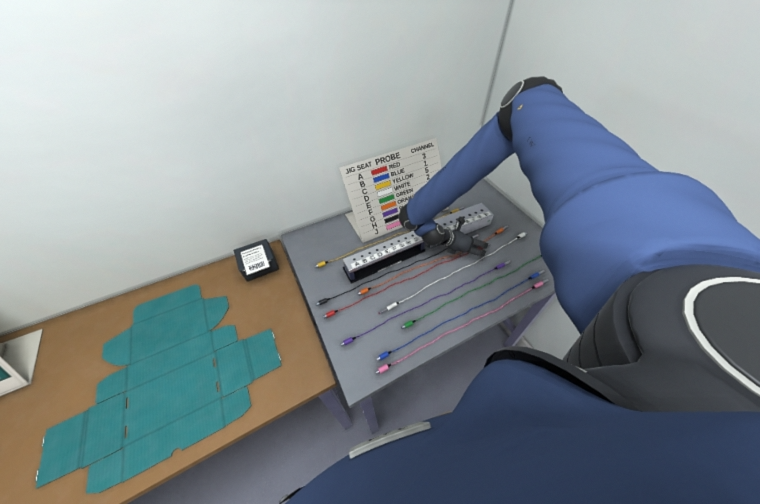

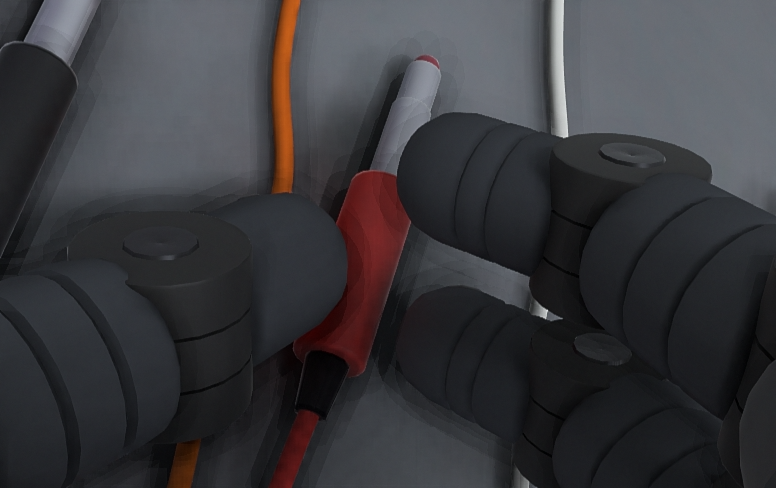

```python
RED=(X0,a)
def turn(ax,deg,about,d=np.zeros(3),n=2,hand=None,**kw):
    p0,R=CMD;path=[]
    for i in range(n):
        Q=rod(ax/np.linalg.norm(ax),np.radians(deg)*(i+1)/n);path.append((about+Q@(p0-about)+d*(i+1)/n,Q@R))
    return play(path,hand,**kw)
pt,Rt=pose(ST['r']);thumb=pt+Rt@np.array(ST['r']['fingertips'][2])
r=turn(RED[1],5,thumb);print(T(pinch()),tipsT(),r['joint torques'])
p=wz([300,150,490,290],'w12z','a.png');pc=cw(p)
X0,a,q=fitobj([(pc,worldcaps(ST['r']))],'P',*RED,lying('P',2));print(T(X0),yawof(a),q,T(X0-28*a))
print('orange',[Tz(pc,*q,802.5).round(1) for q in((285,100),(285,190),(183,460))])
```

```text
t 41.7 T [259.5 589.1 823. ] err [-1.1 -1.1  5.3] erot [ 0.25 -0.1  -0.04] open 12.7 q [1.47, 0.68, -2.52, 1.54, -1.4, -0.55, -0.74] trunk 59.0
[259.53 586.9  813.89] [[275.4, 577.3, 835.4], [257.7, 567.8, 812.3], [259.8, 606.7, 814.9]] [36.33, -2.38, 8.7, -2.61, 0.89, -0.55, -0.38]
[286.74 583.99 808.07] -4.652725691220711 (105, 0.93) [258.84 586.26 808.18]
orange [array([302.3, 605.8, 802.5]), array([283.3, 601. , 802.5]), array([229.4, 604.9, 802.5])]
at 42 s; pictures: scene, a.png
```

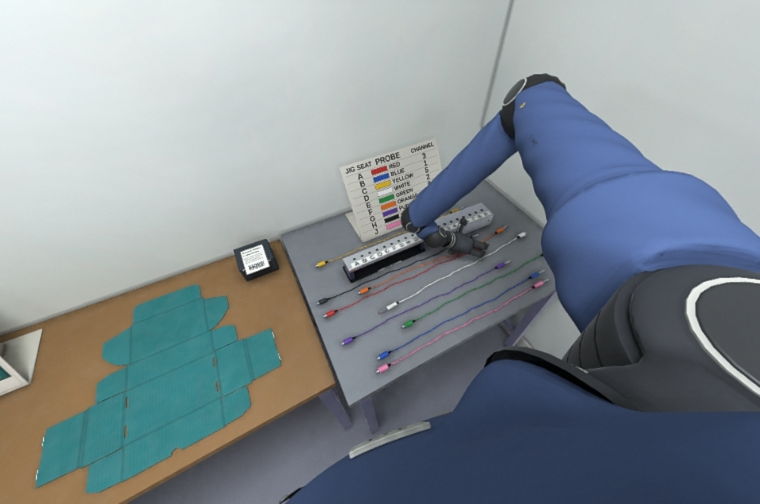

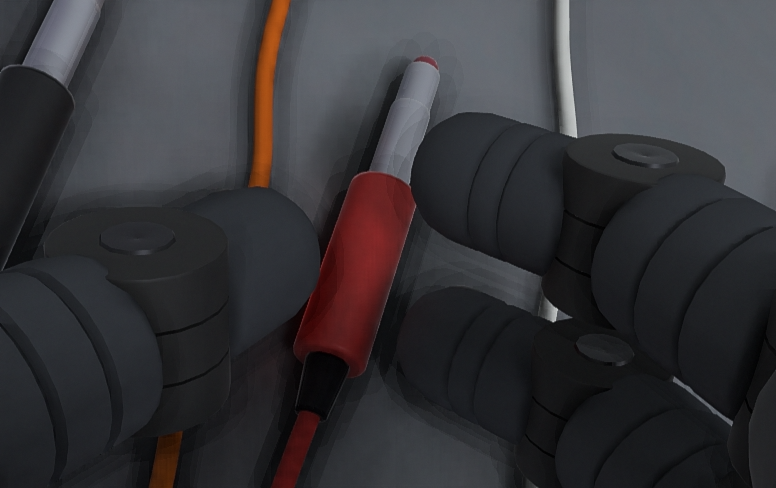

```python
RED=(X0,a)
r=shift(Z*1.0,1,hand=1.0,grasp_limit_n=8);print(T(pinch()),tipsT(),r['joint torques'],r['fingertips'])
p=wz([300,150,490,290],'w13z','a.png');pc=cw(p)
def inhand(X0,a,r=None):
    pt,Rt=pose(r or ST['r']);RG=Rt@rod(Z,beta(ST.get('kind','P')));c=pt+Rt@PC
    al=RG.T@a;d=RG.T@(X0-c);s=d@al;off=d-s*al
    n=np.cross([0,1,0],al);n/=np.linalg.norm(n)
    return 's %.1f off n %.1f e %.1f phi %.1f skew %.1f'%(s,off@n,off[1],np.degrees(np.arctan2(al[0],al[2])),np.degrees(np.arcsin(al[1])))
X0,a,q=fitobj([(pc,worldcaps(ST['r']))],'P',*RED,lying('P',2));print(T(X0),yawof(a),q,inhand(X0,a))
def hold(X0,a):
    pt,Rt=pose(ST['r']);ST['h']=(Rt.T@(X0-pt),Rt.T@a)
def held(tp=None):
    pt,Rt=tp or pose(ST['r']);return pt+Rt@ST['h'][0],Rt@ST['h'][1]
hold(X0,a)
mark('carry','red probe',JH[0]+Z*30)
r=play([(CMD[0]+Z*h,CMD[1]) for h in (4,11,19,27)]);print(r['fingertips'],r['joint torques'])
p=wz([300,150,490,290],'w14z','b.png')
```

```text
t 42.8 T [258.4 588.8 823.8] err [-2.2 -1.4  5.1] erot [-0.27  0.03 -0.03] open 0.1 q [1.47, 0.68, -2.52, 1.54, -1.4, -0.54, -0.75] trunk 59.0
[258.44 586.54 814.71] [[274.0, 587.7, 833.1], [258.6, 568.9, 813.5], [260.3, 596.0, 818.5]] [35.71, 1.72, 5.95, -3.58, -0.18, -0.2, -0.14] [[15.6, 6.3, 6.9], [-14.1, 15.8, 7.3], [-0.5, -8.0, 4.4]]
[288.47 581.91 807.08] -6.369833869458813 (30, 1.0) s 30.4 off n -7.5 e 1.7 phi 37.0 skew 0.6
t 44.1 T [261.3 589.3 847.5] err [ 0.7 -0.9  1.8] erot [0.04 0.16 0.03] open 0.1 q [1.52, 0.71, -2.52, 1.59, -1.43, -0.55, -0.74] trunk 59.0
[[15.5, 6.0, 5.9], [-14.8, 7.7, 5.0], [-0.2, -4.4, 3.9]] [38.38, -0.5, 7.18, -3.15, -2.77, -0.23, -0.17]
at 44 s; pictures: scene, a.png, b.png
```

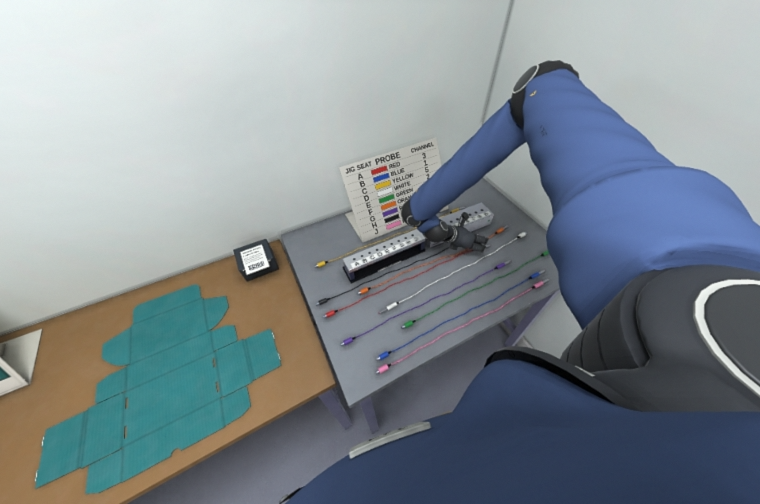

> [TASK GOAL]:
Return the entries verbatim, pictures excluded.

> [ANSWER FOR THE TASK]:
```python
RED=(X0,a)
def turn(ax,deg,about,d=np.zeros(3),n=2,hand=None,**kw):
    p0,R=CMD;path=[]
    for i in range(n):
        Q=rod(ax/np.linalg.norm(ax),np.radians(deg)*(i+1)/n);path.append((about+Q@(p0-about)+d*(i+1)/n,Q@R))
    return play(path,hand,**kw)
pt,Rt=pose(ST['r']);thumb=pt+Rt@np.array(ST['r']['fingertips'][2])
r=turn(RED[1],5,thumb);print(T(pinch()),tipsT(),r['joint torques'])
p=wz([300,150,490,290],'w12z','a.png');pc=cw(p)
X0,a,q=fitobj([(pc,worldcaps(ST['r']))],'P',*RED,lying('P',2));print(T(X0),yawof(a),q,T(X0-28*a))
print('orange',[Tz(pc,*q,802.5).round(1) for q in((285,100),(285,190),(183,460))])
```

```text
t 41.7 T [259.5 589.1 823. ] err [-1.1 -1.1  5.3] erot [ 0.25 -0.1  -0.04] open 12.7 q [1.47, 0.68, -2.52, 1.54, -1.4, -0.55, -0.74] trunk 59.0
[259.53 586.9  813.89] [[275.4, 577.3, 835.4], [257.7, 567.8, 812.3], [259.8, 606.7, 814.9]] [36.33, -2.38, 8.7, -2.61, 0.89, -0.55, -0.38]
[286.74 583.99 808.07] -4.652725691220711 (105, 0.93) [258.84 586.26 808.18]
orange [array([302.3, 605.8, 802.5]), array([283.3, 601. , 802.5]), array([229.4, 604.9, 802.5])]
at 42 s; pictures: scene, a.png
```



```python
RED=(X0,a)
r=shift(Z*1.0,1,hand=1.0,grasp_limit_n=8);print(T(pinch()),tipsT(),r['joint torques'],r['fingertips'])
p=wz([300,150,490,290],'w13z','a.png');pc=cw(p)
def inhand(X0,a,r=None):
    pt,Rt=pose(r or ST['r']);RG=Rt@rod(Z,beta(ST.get('kind','P')));c=pt+Rt@PC
    al=RG.T@a;d=RG.T@(X0-c);s=d@al;off=d-s*al
    n=np.cross([0,1,0],al);n/=np.linalg.norm(n)
    return 's %.1f off n %.1f e %.1f phi %.1f skew %.1f'%(s,off@n,off[1],np.degrees(np.arctan2(al[0],al[2])),np.degrees(np.arcsin(al[1])))
X0,a,q=fitobj([(pc,worldcaps(ST['r']))],'P',*RED,lying('P',2));print(T(X0),yawof(a),q,inhand(X0,a))
def hold(X0,a):
    pt,Rt=pose(ST['r']);ST['h']=(Rt.T@(X0-pt),Rt.T@a)
def held(tp=None):
    pt,Rt=tp or pose(ST['r']);return pt+Rt@ST['h'][0],Rt@ST['h'][1]
hold(X0,a)
mark('carry','red probe',JH[0]+Z*30)
r=play([(CMD[0]+Z*h,CMD[1]) for h in (4,11,19,27)]);print(r['fingertips'],r['joint torques'])
p=wz([300,150,490,290],'w14z','b.png')
```

```text
t 42.8 T [258.4 588.8 823.8] err [-2.2 -1.4  5.1] erot [-0.27  0.03 -0.03] open 0.1 q [1.47, 0.68, -2.52, 1.54, -1.4, -0.54, -0.75] trunk 59.0
[258.44 586.54 814.71] [[274.0, 587.7, 833.1], [258.6, 568.9, 813.5], [260.3, 596.0, 818.5]] [35.71, 1.72, 5.95, -3.58, -0.18, -0.2, -0.14] [[15.6, 6.3, 6.9], [-14.1, 15.8, 7.3], [-0.5, -8.0, 4.4]]
[288.47 581.91 807.08] -6.369833869458813 (30, 1.0) s 30.4 off n -7.5 e 1.7 phi 37.0 skew 0.6
t 44.1 T [261.3 589.3 847.5] err [ 0.7 -0.9  1.8] erot [0.04 0.16 0.03] open 0.1 q [1.52, 0.71, -2.52, 1.59, -1.43, -0.55, -0.74] trunk 59.0
[[15.5, 6.0, 5.9], [-14.8, 7.7, 5.0], [-0.2, -4.4, 3.9]] [38.38, -0.5, 7.18, -3.15, -2.77, -0.23, -0.17]
at 44 s; pictures: scene, a.png, b.png
```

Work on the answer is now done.